Cette situation se traduit par de fortes inégalités entre les départements, qui ne sont évidemment pas acceptables. Ainsi, selon la Caisse nationale de solidarité pour l'autonomie (CNSA), sur un échantillon de soixante et onze fonds, seuls vingt-deux ont permis de réduire le reste à charge à moins de 10 % du coût des projets, tous domaines confondus. Pour quatorze fonds, le reste à charge demeure supérieur à 20 % du coût des projets. Par ailleurs, si la très grande majorité des fonds prennent en charge les aides techniques relevant de la PCH, lesquelles représentent 52 % des dépenses totales, seuls 20 % des fonds couvrent les dépenses relevant de l'aide humaine.

Le Conseil d'État a condamné l'État en février 2016 pour ne pas avoir respecté un délai raisonnable entre la publication de la loi et celle du décret d'application. Il est donc nécessaire de sortir de cette impasse juridique.

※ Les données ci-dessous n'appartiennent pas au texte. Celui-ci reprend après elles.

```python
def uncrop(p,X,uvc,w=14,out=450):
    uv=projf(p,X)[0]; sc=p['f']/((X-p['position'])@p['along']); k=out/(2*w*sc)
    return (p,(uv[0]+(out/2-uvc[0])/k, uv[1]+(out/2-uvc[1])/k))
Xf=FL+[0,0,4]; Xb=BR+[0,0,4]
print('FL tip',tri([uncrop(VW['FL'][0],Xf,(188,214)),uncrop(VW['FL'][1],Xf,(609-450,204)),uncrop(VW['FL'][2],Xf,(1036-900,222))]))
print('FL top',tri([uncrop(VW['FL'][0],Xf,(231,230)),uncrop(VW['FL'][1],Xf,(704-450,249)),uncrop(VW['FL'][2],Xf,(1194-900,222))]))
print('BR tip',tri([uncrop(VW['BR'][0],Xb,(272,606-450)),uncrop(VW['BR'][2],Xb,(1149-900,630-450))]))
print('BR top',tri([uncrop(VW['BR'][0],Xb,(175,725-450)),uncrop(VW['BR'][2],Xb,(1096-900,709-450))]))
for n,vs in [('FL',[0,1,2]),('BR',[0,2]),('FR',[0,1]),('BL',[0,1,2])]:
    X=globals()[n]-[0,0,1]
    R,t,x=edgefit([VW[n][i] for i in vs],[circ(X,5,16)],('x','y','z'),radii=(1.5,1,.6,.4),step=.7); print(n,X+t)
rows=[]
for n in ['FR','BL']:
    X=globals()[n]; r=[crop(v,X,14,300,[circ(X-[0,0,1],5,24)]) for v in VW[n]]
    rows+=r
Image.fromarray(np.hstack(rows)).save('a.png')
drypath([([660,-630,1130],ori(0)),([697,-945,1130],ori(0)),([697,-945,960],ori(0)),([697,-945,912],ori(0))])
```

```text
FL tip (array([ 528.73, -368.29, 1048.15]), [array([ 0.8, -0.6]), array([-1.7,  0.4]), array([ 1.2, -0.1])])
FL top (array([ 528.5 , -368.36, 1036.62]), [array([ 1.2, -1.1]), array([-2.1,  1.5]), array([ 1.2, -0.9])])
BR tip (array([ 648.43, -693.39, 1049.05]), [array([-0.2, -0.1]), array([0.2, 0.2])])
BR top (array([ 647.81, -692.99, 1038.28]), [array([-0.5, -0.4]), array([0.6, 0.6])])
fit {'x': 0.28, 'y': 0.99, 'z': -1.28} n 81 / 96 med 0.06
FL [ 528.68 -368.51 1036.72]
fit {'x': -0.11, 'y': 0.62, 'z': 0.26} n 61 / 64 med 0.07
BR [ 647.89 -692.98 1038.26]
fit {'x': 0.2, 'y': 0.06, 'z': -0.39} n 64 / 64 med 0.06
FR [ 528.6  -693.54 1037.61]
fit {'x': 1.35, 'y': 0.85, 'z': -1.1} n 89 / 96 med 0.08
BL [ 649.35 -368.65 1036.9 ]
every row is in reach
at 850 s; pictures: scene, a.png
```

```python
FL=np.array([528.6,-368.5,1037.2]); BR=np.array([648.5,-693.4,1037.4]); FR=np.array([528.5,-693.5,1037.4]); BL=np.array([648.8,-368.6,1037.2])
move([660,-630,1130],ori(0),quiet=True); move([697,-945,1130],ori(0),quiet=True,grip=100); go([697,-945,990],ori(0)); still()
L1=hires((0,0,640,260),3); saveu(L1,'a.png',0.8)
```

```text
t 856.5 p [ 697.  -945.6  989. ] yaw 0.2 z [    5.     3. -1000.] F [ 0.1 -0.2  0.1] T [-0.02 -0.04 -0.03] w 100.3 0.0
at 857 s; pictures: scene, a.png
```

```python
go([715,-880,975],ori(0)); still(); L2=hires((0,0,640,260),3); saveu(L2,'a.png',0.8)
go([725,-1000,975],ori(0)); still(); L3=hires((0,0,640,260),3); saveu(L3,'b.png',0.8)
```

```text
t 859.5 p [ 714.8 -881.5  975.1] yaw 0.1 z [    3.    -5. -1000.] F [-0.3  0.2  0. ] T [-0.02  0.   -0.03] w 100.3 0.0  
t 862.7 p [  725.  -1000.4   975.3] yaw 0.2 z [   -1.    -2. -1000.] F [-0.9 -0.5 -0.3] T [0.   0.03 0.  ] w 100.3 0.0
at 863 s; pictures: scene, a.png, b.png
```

À cette fin, l'article 2 de la proposition de loi vise à clarifier le cadre législatif, qui permettra au Gouvernement de prendre un décret d'application et d'harmoniser en partie les modalités d'intervention des fonds départementaux.

L'article 3 de la proposition de loi tend à préciser les modalités de contrôle et d'attribution de la PCH. S'agissant du premier volet, le texte consacre au niveau législatif le rôle du président du conseil départemental dans le contrôle de l'utilisation des aides versées au titre de la PCH. Surtout, cet article précise que ce contrôle ne pourra désormais porter que sur une période de six mois au minimum. Cette disposition répond à une revendication des associations représentant les personnes en situation de handicap, qui estiment que les contrôles pratiqués dans certains départements sur les aides humaines sont parfois trop rigides et ne prennent pas suffisamment en considération l'évolution des besoins des bénéficiaires de la PCH au cours d'une année. Par ailleurs, une disposition adoptée par voie d'amendement en commission, au Sénat, prévoit que toute réclamation dirigée contre une décision de récupération d'un indu revêt un caractère suspensif.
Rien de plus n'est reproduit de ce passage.